METABOLISM
Introduction
The network of enzyme-catalyzed pathways constitutes cellular metabolism. Metabolism, the sum total of all the chemical transformation that occurs in a cell or organism, occurs in a series of enzyme-catalyzed reaction that constitute metabolic pathways. In the sequence of steps (the pathways), a precursor is converted into a product through a series of metabolic intermediates (the metabolites). Metabolic pathways are sometimes linear and sometimes branched, yielding several useful and end products from a single precursor or converting several starting from a single precursor or converting several starting materials in a single product.
Anabolism and Catabolism
Metabolism involves two fundamental processes, anabolism (assimilation or building up process) and catabolism (disintegration or tearing down processes). Anabolism is the conversion of ingested substances into constituents of protoplasm, whereas catabolism is the breakdown of substances into simpler substances, the end product usually being excreted. In anabolism, small, simple precursors are built up into larger and more complex molecules, including proteins, lipids and polysaccharides.
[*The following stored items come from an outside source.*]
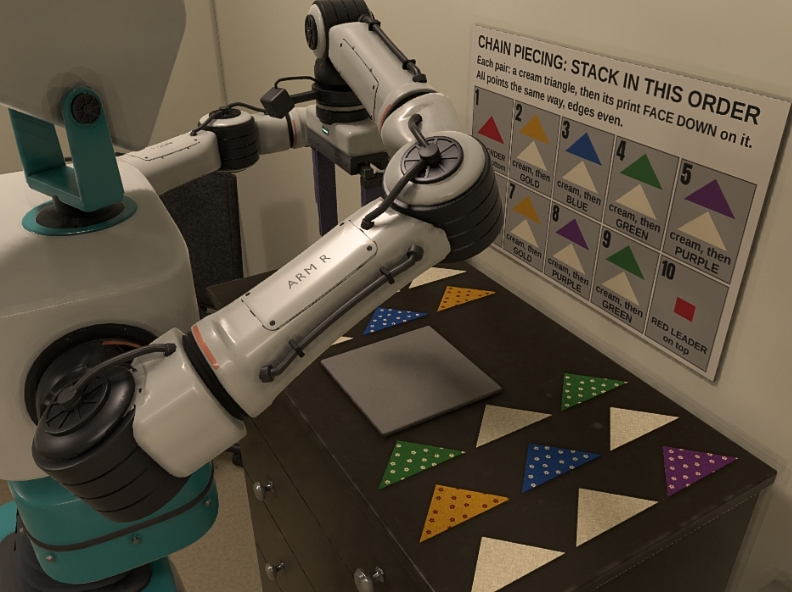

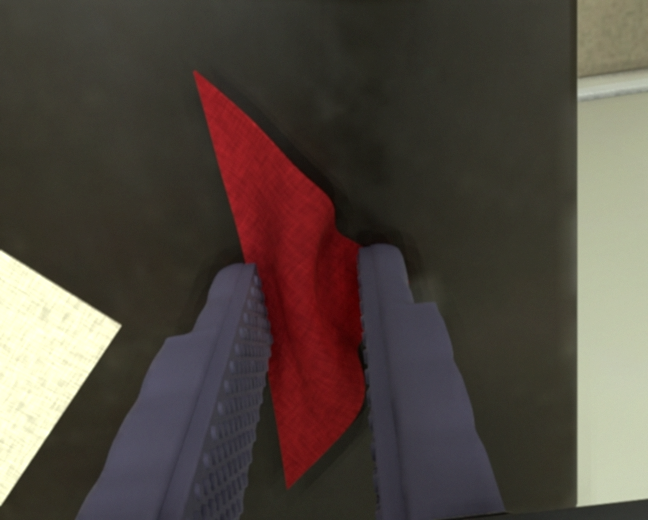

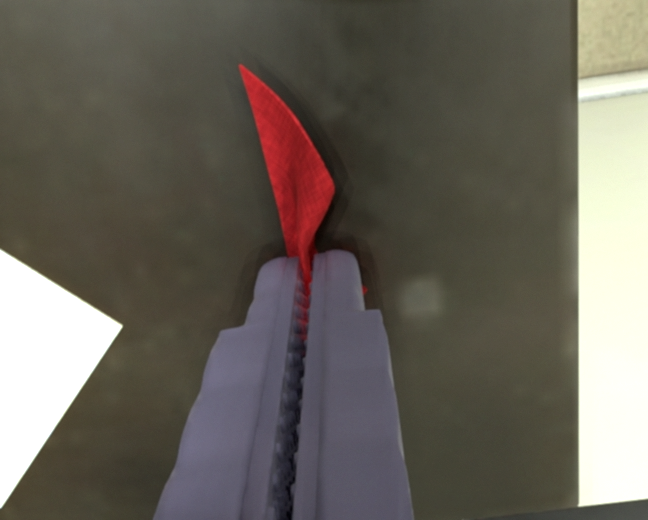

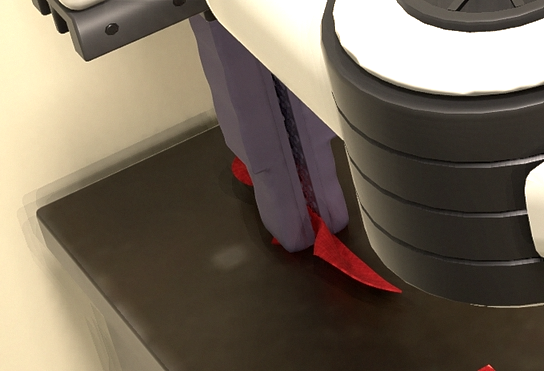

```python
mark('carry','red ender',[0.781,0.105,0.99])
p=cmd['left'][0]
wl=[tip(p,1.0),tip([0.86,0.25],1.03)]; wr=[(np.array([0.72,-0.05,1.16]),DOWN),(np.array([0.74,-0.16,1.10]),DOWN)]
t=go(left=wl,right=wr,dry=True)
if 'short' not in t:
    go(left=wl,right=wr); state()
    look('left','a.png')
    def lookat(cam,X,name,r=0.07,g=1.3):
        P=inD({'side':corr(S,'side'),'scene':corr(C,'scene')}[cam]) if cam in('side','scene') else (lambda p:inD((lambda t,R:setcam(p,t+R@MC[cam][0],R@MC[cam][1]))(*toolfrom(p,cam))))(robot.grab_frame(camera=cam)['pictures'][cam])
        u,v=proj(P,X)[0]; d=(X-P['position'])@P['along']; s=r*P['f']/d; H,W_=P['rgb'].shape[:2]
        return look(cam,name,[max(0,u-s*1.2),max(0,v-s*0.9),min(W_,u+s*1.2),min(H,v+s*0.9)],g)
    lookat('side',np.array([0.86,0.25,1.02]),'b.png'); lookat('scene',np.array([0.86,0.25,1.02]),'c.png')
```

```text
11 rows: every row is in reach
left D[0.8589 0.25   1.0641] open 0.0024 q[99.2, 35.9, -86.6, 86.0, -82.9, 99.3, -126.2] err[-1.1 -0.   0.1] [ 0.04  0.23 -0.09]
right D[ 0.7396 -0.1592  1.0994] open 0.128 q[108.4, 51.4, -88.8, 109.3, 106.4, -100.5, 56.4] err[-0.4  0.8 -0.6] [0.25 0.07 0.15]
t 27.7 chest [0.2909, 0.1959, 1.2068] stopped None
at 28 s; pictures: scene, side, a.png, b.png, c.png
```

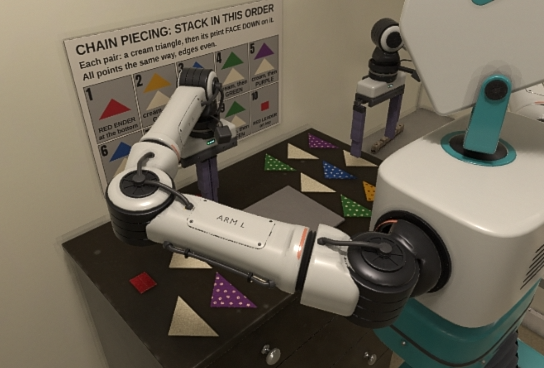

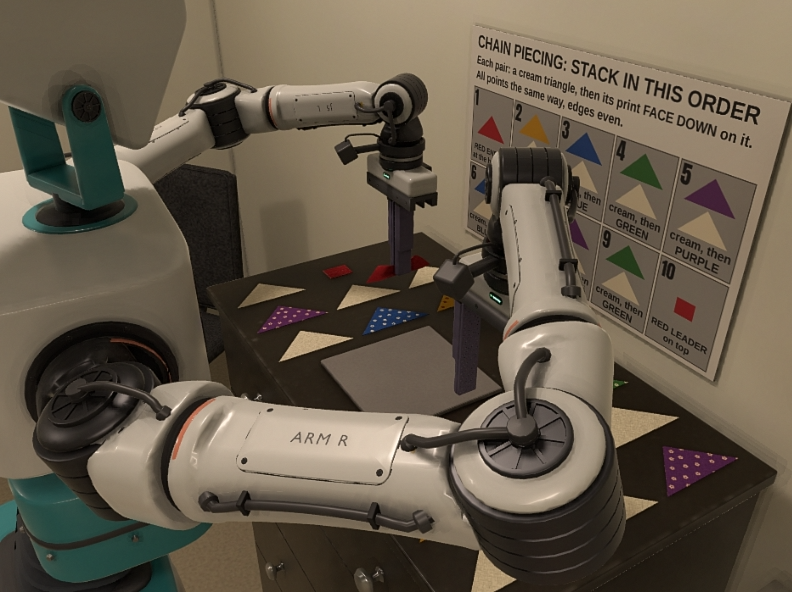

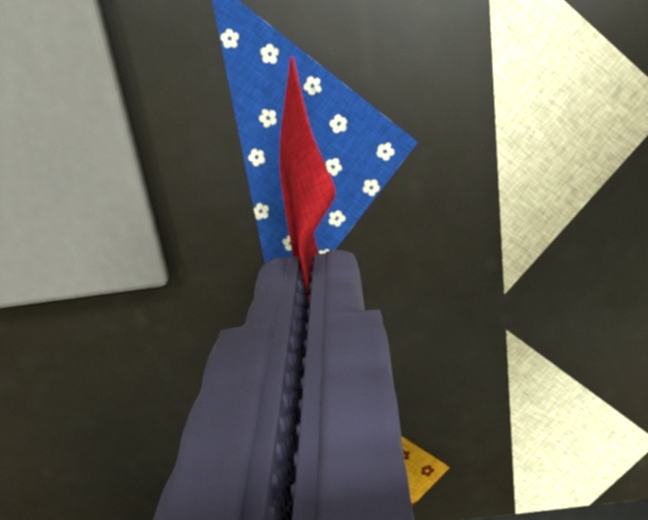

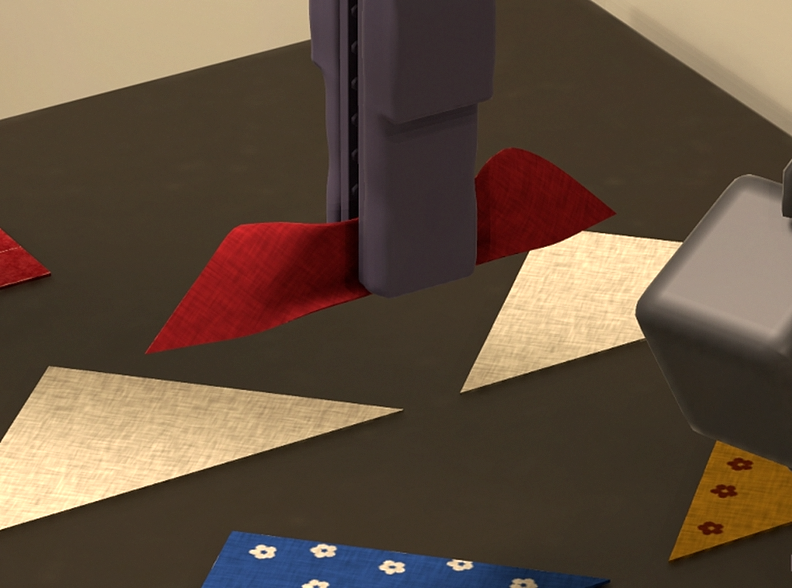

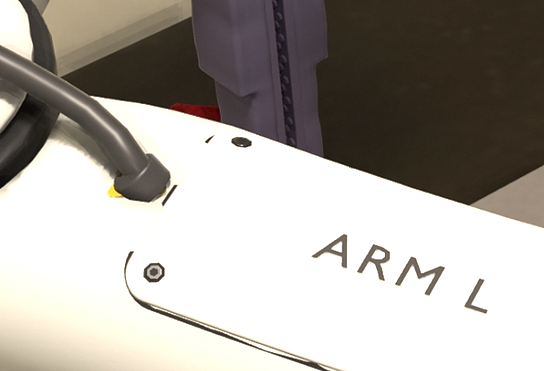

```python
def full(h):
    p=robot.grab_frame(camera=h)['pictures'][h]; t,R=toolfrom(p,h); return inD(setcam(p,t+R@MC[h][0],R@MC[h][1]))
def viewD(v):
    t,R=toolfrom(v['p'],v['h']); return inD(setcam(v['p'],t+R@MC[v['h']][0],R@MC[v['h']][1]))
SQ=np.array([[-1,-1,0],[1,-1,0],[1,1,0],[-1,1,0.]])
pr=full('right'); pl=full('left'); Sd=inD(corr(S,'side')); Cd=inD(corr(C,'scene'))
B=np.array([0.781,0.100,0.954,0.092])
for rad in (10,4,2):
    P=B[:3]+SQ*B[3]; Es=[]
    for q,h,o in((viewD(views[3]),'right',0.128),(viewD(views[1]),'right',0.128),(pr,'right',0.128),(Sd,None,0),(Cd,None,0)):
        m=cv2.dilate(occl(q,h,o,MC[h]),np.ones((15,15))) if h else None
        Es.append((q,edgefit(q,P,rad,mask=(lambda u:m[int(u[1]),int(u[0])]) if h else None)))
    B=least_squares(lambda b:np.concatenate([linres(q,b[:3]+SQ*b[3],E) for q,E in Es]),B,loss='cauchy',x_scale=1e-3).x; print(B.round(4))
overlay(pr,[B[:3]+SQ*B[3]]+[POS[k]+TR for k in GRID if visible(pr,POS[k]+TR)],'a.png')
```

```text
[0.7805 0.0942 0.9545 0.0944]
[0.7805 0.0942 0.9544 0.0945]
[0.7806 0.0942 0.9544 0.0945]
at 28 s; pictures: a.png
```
Anabolic reactions require the input of energy, generally in the forms of free energy of hydrolysis of ATP and the reducing power of NADH and NADPH. Catabolism is the degradative phase of metabolism, in which organic nutrient molecules are converted into simpler and smaller products. Catabolic pathways release free energy, some of which is conserved in the formation of ATP and reduced electron carriers (NAD and NADPH). Most organisms have the enzymatic equipment to carry out both the degradation and the synthesis of certain compounds (e.g., fatty acids). The simultaneous synthesis and degradation of fatty acids would be wasteful and prevented by separately regulating anabolic and catabolic reaction sequences: when occurs, the other is suppressed.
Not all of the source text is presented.